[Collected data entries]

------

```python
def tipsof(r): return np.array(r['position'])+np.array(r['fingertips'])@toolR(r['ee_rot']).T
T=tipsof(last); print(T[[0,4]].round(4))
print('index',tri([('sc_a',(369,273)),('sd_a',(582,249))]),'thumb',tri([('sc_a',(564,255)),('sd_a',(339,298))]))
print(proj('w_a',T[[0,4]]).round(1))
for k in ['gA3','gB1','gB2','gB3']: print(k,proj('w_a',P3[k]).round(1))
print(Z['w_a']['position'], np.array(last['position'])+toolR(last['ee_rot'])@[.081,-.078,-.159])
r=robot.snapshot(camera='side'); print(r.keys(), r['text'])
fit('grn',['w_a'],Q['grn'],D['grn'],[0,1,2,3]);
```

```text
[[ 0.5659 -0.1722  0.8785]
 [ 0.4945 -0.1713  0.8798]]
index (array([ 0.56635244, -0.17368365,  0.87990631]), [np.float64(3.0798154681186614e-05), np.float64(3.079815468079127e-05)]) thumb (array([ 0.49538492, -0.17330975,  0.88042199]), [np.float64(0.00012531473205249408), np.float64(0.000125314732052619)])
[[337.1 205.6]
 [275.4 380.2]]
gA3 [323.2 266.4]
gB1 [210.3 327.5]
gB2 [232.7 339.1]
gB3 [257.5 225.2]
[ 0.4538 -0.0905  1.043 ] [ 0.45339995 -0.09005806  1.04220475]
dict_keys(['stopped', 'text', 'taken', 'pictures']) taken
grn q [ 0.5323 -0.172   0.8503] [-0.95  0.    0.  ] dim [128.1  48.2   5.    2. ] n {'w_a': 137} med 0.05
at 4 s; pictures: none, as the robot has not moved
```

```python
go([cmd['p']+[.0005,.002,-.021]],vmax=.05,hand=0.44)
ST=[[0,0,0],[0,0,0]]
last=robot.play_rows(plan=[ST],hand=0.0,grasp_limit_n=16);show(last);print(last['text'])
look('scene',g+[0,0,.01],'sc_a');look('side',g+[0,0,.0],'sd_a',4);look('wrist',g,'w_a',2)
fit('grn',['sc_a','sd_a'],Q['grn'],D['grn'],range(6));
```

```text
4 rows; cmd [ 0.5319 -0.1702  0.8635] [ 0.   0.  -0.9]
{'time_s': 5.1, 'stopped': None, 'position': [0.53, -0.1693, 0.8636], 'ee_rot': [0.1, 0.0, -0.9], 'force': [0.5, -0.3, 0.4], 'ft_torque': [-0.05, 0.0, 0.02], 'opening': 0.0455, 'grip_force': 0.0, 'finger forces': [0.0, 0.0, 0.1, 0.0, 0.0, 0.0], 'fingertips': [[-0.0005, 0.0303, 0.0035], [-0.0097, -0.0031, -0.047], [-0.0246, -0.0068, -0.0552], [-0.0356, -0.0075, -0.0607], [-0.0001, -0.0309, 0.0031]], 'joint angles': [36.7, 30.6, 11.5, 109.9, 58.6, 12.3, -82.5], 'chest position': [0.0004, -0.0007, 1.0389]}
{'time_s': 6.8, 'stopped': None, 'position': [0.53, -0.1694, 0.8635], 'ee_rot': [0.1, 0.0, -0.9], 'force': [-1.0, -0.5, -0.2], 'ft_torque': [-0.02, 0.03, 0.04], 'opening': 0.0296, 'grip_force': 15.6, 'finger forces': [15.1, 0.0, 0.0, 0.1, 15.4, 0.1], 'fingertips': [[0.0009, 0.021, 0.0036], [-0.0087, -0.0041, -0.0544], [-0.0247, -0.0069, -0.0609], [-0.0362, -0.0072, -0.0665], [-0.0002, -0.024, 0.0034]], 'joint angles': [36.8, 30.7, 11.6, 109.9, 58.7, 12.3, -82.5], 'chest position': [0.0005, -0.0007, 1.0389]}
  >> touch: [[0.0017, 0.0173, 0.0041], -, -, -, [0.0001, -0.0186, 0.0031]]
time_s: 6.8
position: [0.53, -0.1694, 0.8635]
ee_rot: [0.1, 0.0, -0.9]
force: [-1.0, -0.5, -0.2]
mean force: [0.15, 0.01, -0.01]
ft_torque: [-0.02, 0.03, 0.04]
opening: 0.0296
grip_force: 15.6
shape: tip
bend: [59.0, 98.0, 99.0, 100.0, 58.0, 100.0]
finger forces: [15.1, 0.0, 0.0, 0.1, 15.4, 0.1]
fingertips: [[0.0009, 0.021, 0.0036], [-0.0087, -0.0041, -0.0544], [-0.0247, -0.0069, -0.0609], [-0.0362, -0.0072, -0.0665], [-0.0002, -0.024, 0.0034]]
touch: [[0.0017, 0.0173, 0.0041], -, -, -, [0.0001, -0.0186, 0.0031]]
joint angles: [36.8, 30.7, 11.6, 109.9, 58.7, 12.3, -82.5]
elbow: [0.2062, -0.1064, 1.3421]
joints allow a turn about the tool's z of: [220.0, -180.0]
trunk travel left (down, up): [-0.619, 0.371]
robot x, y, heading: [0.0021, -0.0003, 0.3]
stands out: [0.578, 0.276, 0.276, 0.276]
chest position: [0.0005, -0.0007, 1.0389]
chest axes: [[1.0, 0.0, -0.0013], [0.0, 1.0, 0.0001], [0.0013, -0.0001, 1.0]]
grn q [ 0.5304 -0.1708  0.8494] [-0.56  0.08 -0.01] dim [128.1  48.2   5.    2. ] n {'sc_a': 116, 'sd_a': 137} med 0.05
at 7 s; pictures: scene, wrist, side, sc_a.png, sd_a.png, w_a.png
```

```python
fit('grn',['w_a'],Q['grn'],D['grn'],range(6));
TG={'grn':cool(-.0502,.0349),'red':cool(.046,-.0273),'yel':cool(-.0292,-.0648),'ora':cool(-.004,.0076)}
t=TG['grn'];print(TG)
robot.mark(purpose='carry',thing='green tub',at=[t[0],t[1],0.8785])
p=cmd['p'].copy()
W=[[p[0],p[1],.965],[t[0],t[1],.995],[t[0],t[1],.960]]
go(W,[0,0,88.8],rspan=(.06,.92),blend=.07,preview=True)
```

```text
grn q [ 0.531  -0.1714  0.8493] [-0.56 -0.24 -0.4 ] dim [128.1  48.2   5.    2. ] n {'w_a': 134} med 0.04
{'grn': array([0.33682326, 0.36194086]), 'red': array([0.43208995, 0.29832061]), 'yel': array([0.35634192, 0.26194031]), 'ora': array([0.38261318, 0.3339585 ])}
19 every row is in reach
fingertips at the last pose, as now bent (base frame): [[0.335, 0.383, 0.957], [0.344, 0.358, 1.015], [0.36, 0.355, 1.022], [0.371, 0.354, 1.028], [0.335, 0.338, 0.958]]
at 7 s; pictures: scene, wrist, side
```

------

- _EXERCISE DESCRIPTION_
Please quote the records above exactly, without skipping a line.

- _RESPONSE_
```python
def tipsof(r): return np.array(r['position'])+np.array(r['fingertips'])@toolR(r['ee_rot']).T
T=tipsof(last); print(T[[0,4]].round(4))
print('index',tri([('sc_a',(369,273)),('sd_a',(582,249))]),'thumb',tri([('sc_a',(564,255)),('sd_a',(339,298))]))
print(proj('w_a',T[[0,4]]).round(1))
for k in ['gA3','gB1','gB2','gB3']: print(k,proj('w_a',P3[k]).round(1))
print(Z['w_a']['position'], np.array(last['position'])+toolR(last['ee_rot'])@[.081,-.078,-.159])
r=robot.snapshot(camera='side'); print(r.keys(), r['text'])
fit('grn',['w_a'],Q['grn'],D['grn'],[0,1,2,3]);
```

```text
[[ 0.5659 -0.1722  0.8785]
 [ 0.4945 -0.1713  0.8798]]
index (array([ 0.56635244, -0.17368365,  0.87990631]), [np.float64(3.0798154681186614e-05), np.float64(3.079815468079127e-05)]) thumb (array([ 0.49538492, -0.17330975,  0.88042199]), [np.float64(0.00012531473205249408), np.float64(0.000125314732052619)])
[[337.1 205.6]
 [275.4 380.2]]
gA3 [323.2 266.4]
gB1 [210.3 327.5]
gB2 [232.7 339.1]
gB3 [257.5 225.2]
[ 0.4538 -0.0905  1.043 ] [ 0.45339995 -0.09005806  1.04220475]
dict_keys(['stopped', 'text', 'taken', 'pictures']) taken
grn q [ 0.5323 -0.172   0.8503] [-0.95  0.    0.  ] dim [128.1  48.2   5.    2. ] n {'w_a': 137} med 0.05
at 4 s; pictures: none, as the robot has not moved
```

```python
go([cmd['p']+[.0005,.002,-.021]],vmax=.05,hand=0.44)
ST=[[0,0,0],[0,0,0]]
last=robot.play_rows(plan=[ST],hand=0.0,grasp_limit_n=16);show(last);print(last['text'])
look('scene',g+[0,0,.01],'sc_a');look('side',g+[0,0,.0],'sd_a',4);look('wrist',g,'w_a',2)
fit('grn',['sc_a','sd_a'],Q['grn'],D['grn'],range(6));
```

```text
4 rows; cmd [ 0.5319 -0.1702  0.8635] [ 0.   0.  -0.9]
{'time_s': 5.1, 'stopped': None, 'position': [0.53, -0.1693, 0.8636], 'ee_rot': [0.1, 0.0, -0.9], 'force': [0.5, -0.3, 0.4], 'ft_torque': [-0.05, 0.0, 0.02], 'opening': 0.0455, 'grip_force': 0.0, 'finger forces': [0.0, 0.0, 0.1, 0.0, 0.0, 0.0], 'fingertips': [[-0.0005, 0.0303, 0.0035], [-0.0097, -0.0031, -0.047], [-0.0246, -0.0068, -0.0552], [-0.0356, -0.0075, -0.0607], [-0.0001, -0.0309, 0.0031]], 'joint angles': [36.7, 30.6, 11.5, 109.9, 58.6, 12.3, -82.5], 'chest position': [0.0004, -0.0007, 1.0389]}
{'time_s': 6.8, 'stopped': None, 'position': [0.53, -0.1694, 0.8635], 'ee_rot': [0.1, 0.0, -0.9], 'force': [-1.0, -0.5, -0.2], 'ft_torque': [-0.02, 0.03, 0.04], 'opening': 0.0296, 'grip_force': 15.6, 'finger forces': [15.1, 0.0, 0.0, 0.1, 15.4, 0.1], 'fingertips': [[0.0009, 0.021, 0.0036], [-0.0087, -0.0041, -0.0544], [-0.0247, -0.0069, -0.0609], [-0.0362, -0.0072, -0.0665], [-0.0002, -0.024, 0.0034]], 'joint angles': [36.8, 30.7, 11.6, 109.9, 58.7, 12.3, -82.5], 'chest position': [0.0005, -0.0007, 1.0389]}
  >> touch: [[0.0017, 0.0173, 0.0041], -, -, -, [0.0001, -0.0186, 0.0031]]
time_s: 6.8
position: [0.53, -0.1694, 0.8635]
ee_rot: [0.1, 0.0, -0.9]
force: [-1.0, -0.5, -0.2]
mean force: [0.15, 0.01, -0.01]
ft_torque: [-0.02, 0.03, 0.04]
opening: 0.0296
grip_force: 15.6
shape: tip
bend: [59.0, 98.0, 99.0, 100.0, 58.0, 100.0]
finger forces: [15.1, 0.0, 0.0, 0.1, 15.4, 0.1]
fingertips: [[0.0009, 0.021, 0.0036], [-0.0087, -0.0041, -0.0544], [-0.0247, -0.0069, -0.0609], [-0.0362, -0.0072, -0.0665], [-0.0002, -0.024, 0.0034]]
touch: [[0.0017, 0.0173, 0.0041], -, -, -, [0.0001, -0.0186, 0.0031]]
joint angles: [36.8, 30.7, 11.6, 109.9, 58.7, 12.3, -82.5]
elbow: [0.2062, -0.1064, 1.3421]
joints allow a turn about the tool's z of: [220.0, -180.0]
trunk travel left (down, up): [-0.619, 0.371]
robot x, y, heading: [0.0021, -0.0003, 0.3]
stands out: [0.578, 0.276, 0.276, 0.276]
chest position: [0.0005, -0.0007, 1.0389]
chest axes: [[1.0, 0.0, -0.0013], [0.0, 1.0, 0.0001], [0.0013, -0.0001, 1.0]]
grn q [ 0.5304 -0.1708  0.8494] [-0.56  0.08 -0.01] dim [128.1  48.2   5.    2. ] n {'sc_a': 116, 'sd_a': 137} med 0.05
at 7 s; pictures: scene, wrist, side, sc_a.png, sd_a.png, w_a.png
```

```python
fit('grn',['w_a'],Q['grn'],D['grn'],range(6));
TG={'grn':cool(-.0502,.0349),'red':cool(.046,-.0273),'yel':cool(-.0292,-.0648),'ora':cool(-.004,.0076)}
t=TG['grn'];print(TG)
robot.mark(purpose='carry',thing='green tub',at=[t[0],t[1],0.8785])
p=cmd['p'].copy()
W=[[p[0],p[1],.965],[t[0],t[1],.995],[t[0],t[1],.960]]
go(W,[0,0,88.8],rspan=(.06,.92),blend=.07,preview=True)
```

```text
grn q [ 0.531  -0.1714  0.8493] [-0.56 -0.24 -0.4 ] dim [128.1  48.2   5.    2. ] n {'w_a': 134} med 0.04
{'grn': array([0.33682326, 0.36194086]), 'red': array([0.43208995, 0.29832061]), 'yel': array([0.35634192, 0.26194031]), 'ora': array([0.38261318, 0.3339585 ])}
19 every row is in reach
fingertips at the last pose, as now bent (base frame): [[0.335, 0.383, 0.957], [0.344, 0.358, 1.015], [0.36, 0.355, 1.022], [0.371, 0.354, 1.028], [0.335, 0.338, 0.958]]
at 7 s; pictures: scene, wrist, side
```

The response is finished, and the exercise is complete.